Efof picked up the Haribo and offered some to Rosette who declined. "I piloted the shuttle that brought Harris, Phil, Pancake and Dean. I'm just wasting some time. Have you seen the shapes of these Haribo? They're all in weird sexual shapes. Look, this one is a teddy bear doing a 69! It must be because we're on a sex station."
"They're stuck together you idiot!"
Efof pulled the two gummybears apart . "Oh yeah."
Efof walked with them. "There are still Zograth around" Rosette said. "We need to get you armed."
"Hellooooo" Efof said waving his multiple arms around obviously.
"No I mean a gun moron!"
"Don't worry." The blue alien said. "I found this gun. It's shaped like a Human penis, I guess that's because we're on a sex station?" He pulled a rubber penis out and shoved it into Rosette's face, making her take a step backwards. He wiggled it and it wobbled from side to side.
"Errm, Efof are you sure that's a gun?"
"I think so."
"Does it fire anything?"
"Yes it has a little trigger here." He squeezed it and some thick white liquid shot out of the business end of the weapon, then dribbled down onto his hand. Before Rosette could stop him, he'd licked it off his finger.
"Oh god Efof, no!" Rosette shouted, and pulled a sour face.
"Hmm, nice. White chocolate flavoured!" He said happily.
Rosette sighed in relief.
"But you're right. That's not going to kill anyone." He said and flung the penis away.
As they walked, Rosette asked why he'd brought a team to the station. "Well, Justin kept saying something about a package he had to pick up from the boss of the JMC." Then he sighed. "That man is sooo annoying."
Rosette grinned, but played innocent. "Why do you said that?" She smirked.

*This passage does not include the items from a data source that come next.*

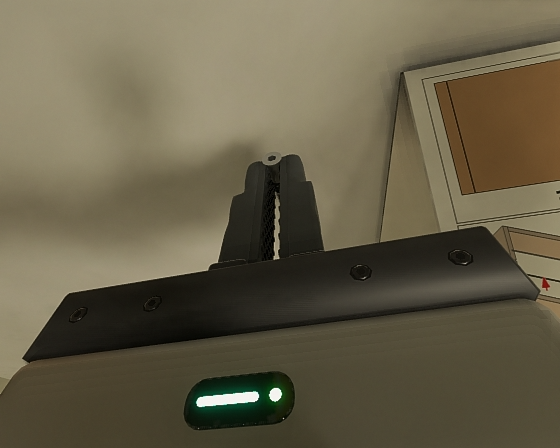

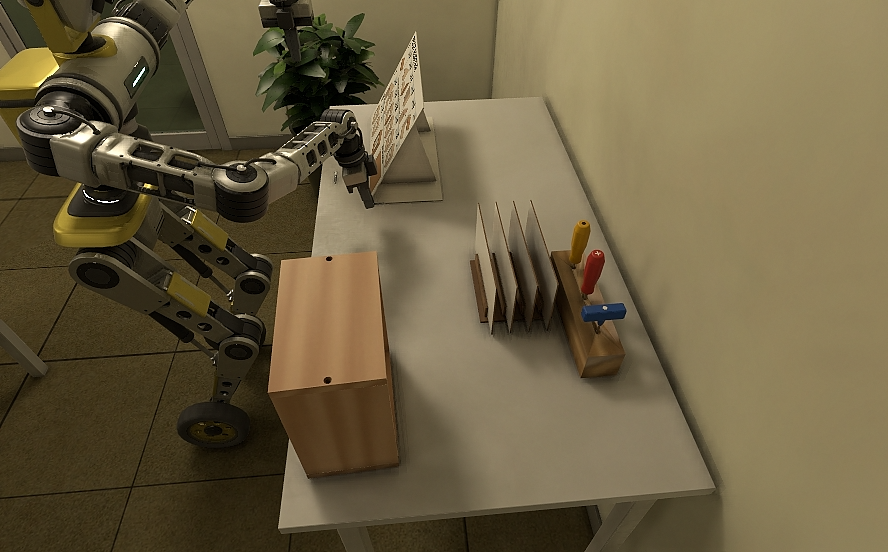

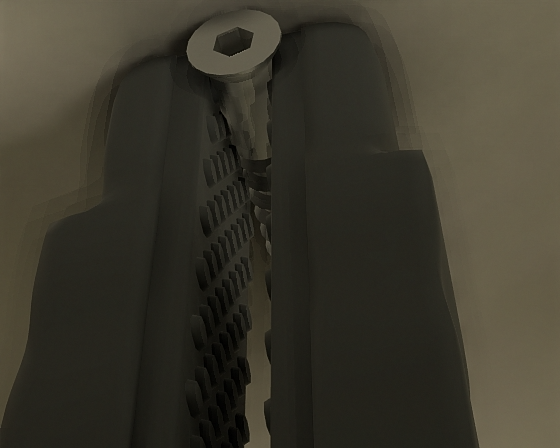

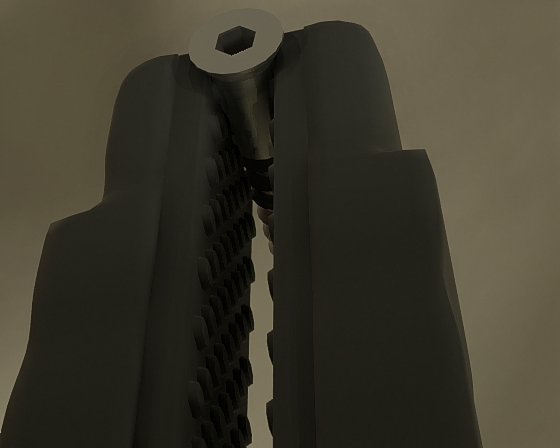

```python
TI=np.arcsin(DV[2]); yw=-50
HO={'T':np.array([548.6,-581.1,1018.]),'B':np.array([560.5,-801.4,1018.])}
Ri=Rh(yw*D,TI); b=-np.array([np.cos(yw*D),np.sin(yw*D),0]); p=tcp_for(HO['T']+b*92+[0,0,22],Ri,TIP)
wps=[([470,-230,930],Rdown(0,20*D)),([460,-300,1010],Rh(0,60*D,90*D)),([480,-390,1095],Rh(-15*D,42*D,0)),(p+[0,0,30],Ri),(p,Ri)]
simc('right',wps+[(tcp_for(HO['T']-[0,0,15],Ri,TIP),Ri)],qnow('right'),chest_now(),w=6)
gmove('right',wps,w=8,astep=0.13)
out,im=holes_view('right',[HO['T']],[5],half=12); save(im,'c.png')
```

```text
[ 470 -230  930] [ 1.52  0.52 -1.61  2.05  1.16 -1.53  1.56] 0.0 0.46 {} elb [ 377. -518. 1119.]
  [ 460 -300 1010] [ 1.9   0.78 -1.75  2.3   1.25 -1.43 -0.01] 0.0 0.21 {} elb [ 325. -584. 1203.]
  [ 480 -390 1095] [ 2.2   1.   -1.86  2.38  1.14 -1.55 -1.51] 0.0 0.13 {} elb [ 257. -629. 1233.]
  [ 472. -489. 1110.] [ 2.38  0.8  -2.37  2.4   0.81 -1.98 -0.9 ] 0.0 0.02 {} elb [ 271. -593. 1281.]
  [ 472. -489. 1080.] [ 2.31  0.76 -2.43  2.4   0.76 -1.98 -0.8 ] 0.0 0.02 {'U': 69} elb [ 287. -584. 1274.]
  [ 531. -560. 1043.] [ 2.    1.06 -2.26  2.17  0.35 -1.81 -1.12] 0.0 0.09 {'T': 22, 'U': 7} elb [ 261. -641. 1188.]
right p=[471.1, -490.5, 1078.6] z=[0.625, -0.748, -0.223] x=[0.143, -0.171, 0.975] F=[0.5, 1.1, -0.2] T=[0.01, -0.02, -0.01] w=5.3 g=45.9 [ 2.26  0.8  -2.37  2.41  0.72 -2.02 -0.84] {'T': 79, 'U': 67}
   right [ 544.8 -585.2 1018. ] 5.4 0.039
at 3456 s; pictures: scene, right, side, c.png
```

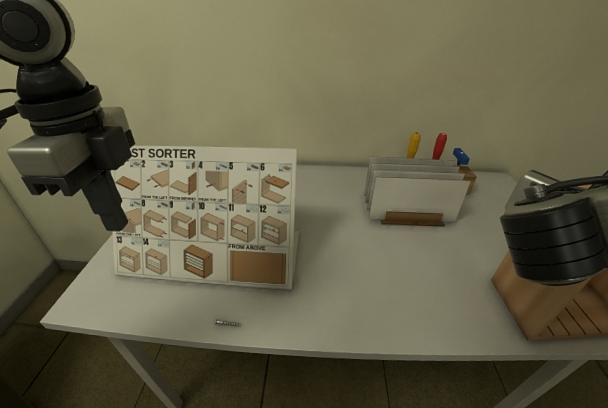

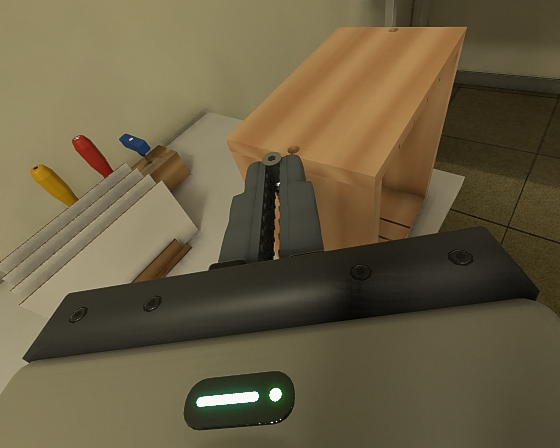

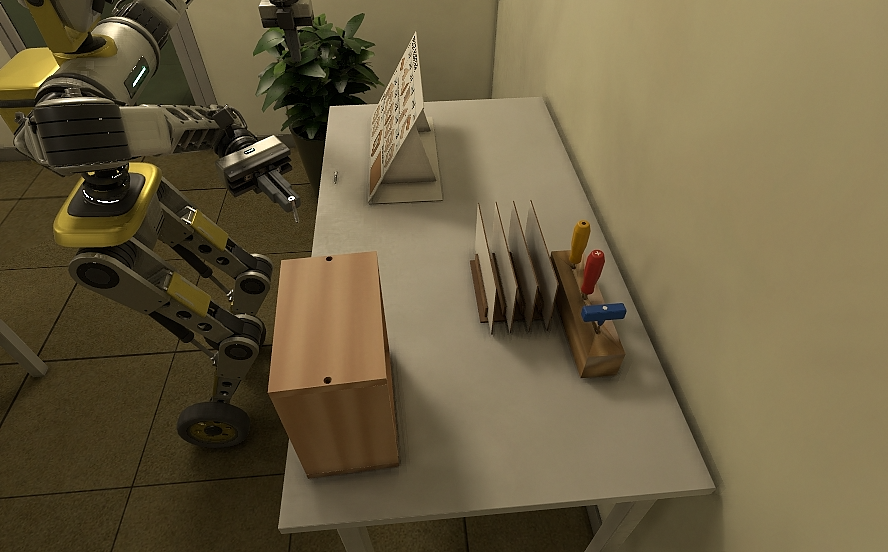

"He kept talking about how he's one day going to be a Captain, and the Hymenoptera will take over the galaxy... and we have to join forces with them... what a tosspot! Doesn't he know that my entire planet was wiped out by the Hymenoptera? What an insensitive.... what's the Human word?"
"Smeghead?"
"Yes! One of those!" Efof said. "His head is full of smeg. And a lot of it comes out when he talks."
Rosette was shocked. "Efof I've never seen you take offense to anyone ever!"

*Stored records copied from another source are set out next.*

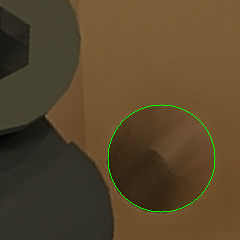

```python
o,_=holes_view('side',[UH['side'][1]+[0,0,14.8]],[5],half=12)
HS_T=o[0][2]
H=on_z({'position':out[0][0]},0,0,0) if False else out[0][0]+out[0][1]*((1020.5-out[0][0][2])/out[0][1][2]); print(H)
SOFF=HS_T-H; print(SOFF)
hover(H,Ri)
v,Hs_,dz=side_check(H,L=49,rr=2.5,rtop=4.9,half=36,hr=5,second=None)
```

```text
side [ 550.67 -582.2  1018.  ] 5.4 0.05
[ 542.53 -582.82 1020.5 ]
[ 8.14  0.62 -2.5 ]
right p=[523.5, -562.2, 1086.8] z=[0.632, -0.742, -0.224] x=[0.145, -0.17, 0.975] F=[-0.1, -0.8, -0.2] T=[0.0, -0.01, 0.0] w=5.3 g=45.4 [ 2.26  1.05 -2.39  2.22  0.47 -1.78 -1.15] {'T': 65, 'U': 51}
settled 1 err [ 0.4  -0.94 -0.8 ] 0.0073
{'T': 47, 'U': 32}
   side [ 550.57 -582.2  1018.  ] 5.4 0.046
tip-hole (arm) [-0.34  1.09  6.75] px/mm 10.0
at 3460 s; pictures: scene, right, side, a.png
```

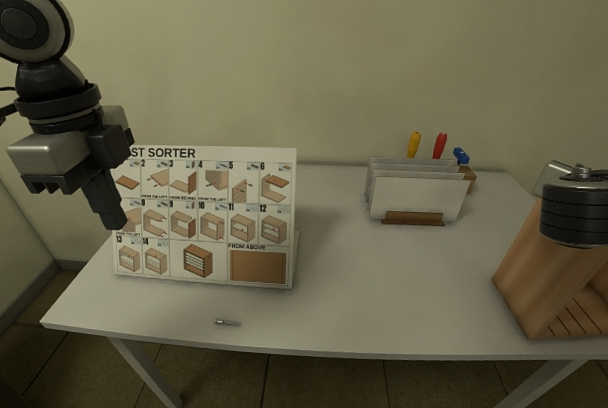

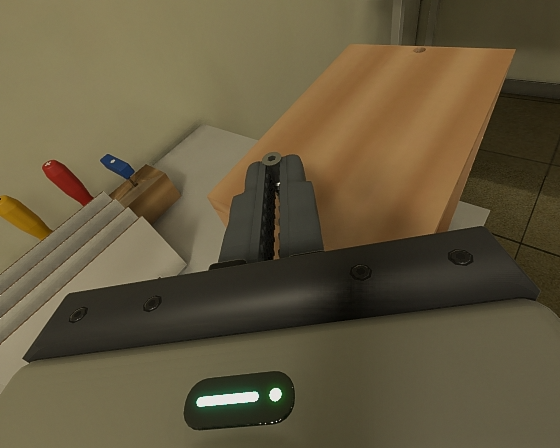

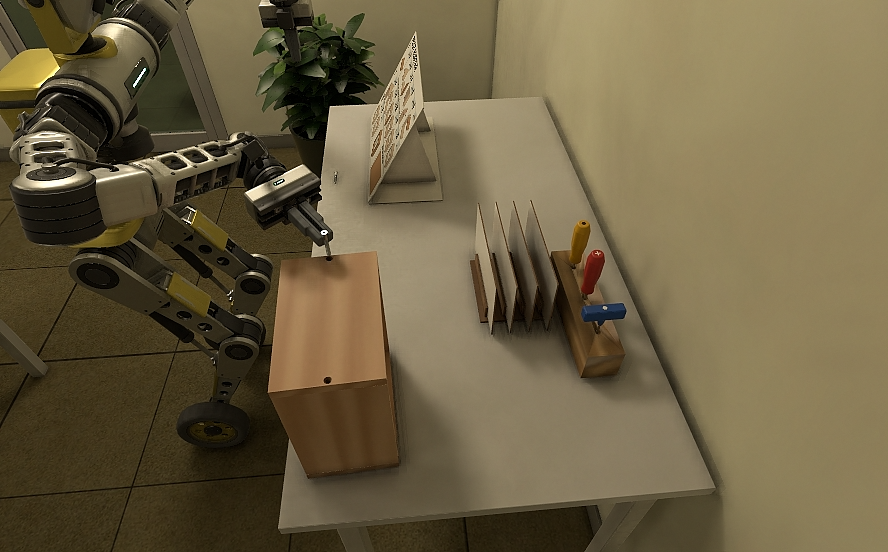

"True." He said, nodding like a lunatic. "I love most Humans. I like your Human rock music, and even like that S Club 7 that most people don't like, and I love Human Banoffee pie, but I don't like people who like the Hymenoptera."
He then stopped after a few moments, when he remembered that Rosette used to be Half Hymenoptera herself. "Oh bugger." He said. "I didn't mean..."
"Don't worry about it." She said.
"No, but I didn't mean I hate you. I like you."
"Don't worry about it Efof. The Hymenoptera side of me has gone for good, it wasn't my choice to become half-Hymenoptera anyway."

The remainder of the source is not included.